= Groupe Le Duff =

French restaurant conglomerate

Groupe Le Duff is a French restaurant conglomerate, with holdings in Europe and the Americas, consisting of over 1,310 restaurants and bakeries. It includes Bridor, La Madeleine, Kamps, Mimi's Cafe, Pizza Del Arte, and Brioche Dorée.

The company was founded in 1976, by Louis Le Duff, with the opening of the first Brioche Dorée in Brest, France. As of 2014, the company had 28,000 employees and sales of € 1.5 billion.

Its headquarters are in Rennes, France.

== History ==
Louis Le Duff opened his first establishment with the Brioche Dorée sign in 1976 with the equivalent of €1,500 of personal contribution. He created the first "French-style" fast food establishment.

In 1983, Louis Le Duff diversified the group's activities with the creation of the "Pizzeria Lucio" chain which merged with the Pizza Del Arte brand, renamed Del Arte after its takeover from the Accor Group in 1996.

In 1984, the first Bridor factory opened in Montreal. Four years later the first hexagonal unit moved to Servon-sur-Vilaine in Ille-et-Vilaine.

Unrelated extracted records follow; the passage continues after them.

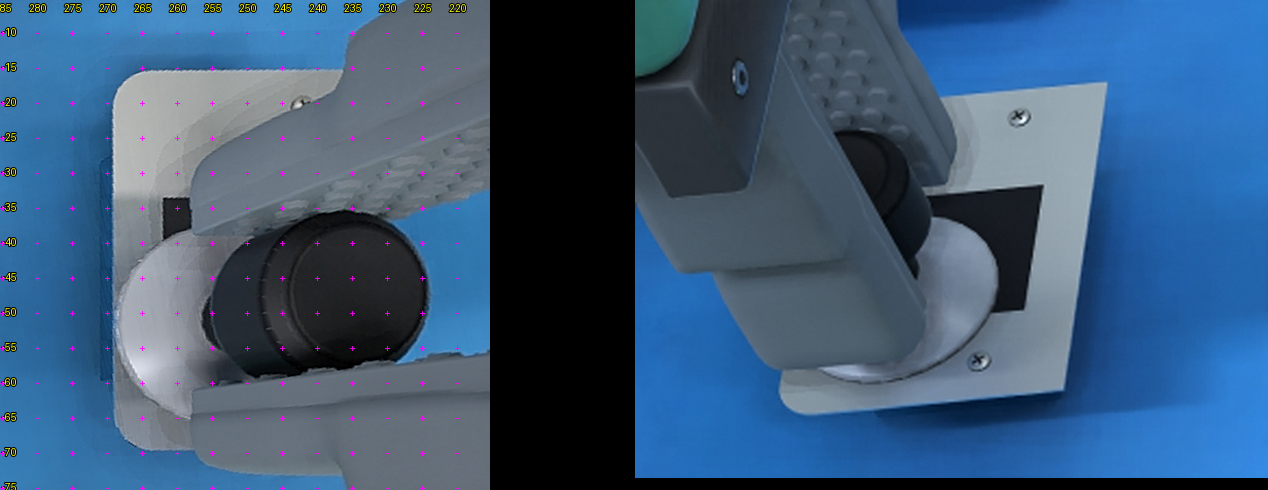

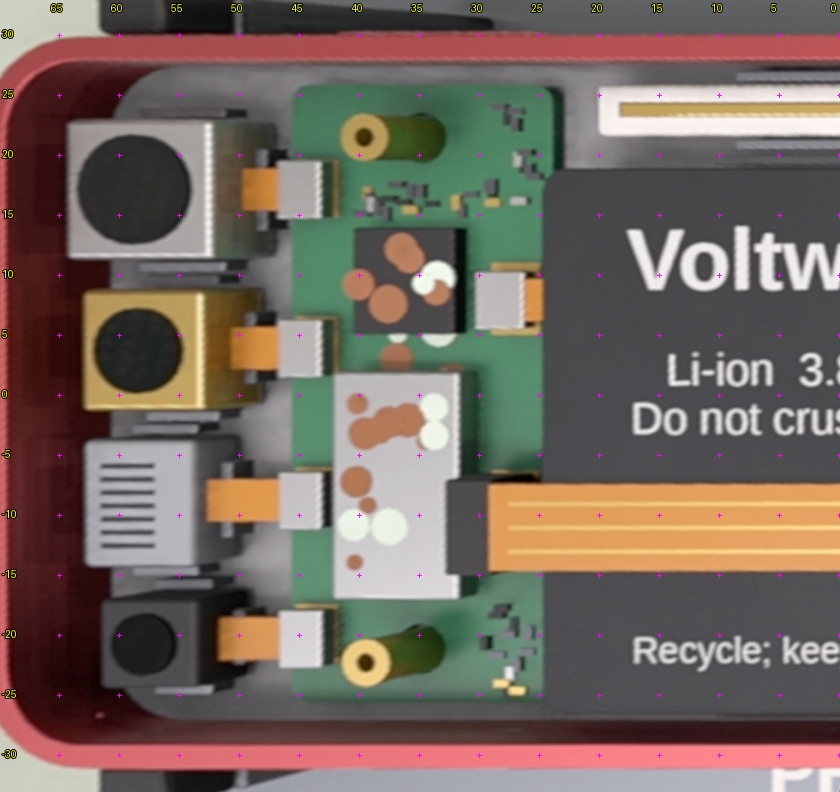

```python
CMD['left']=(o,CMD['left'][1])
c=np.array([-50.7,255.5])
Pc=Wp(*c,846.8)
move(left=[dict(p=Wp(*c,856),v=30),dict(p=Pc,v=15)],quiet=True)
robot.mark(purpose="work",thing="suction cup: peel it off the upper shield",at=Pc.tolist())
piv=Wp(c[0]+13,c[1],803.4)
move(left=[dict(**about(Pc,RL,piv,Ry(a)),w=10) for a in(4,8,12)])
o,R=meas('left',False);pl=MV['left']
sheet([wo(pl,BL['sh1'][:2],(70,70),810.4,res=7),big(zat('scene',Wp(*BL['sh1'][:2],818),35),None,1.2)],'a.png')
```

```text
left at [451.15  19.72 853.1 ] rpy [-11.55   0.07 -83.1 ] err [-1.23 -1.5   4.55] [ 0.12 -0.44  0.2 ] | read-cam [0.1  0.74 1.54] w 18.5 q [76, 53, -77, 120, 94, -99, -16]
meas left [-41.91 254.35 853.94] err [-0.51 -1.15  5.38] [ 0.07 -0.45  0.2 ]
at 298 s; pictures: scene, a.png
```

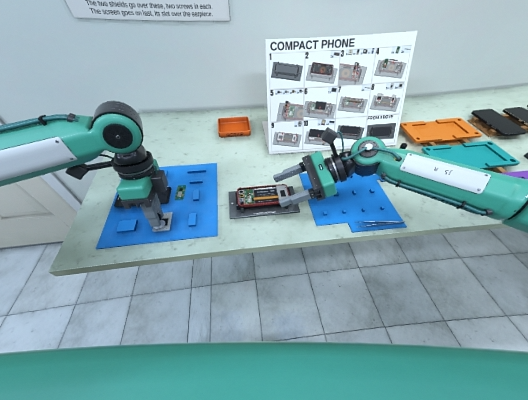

In 1989, the Le Duff Group acquired the Fournil de Pierre brand. In July 2022, Le Duff acquired Lecoq Cuisine Corp., a Connecticut-based manufacturer of Viennese and French-style pastries.

== Le Duff America ==
Le Duff America operates the conglomerate's US restaurant chains. These consist primarily of La Madeleine Country French Café, Brioche Dorée, and Mimi's Cafe. Le Duff America is headquartered in Dallas, Texas. It was formed following the acquisition of Bruegger's by Groupe Le Duff in 2011, at the time naming Bruegger's CEO James J. Greco and CEO of Groupe Le Duff's prior American operations, Claude Bergeron, as co-CEOs of Le Duff America. Le Duff sold Bruegger's in 2017 to Caribou Coffee.

In 2018, MTY Food Group announced the acquisition of Timothy's World Coffee along with Mmmuffins from Le Duff America.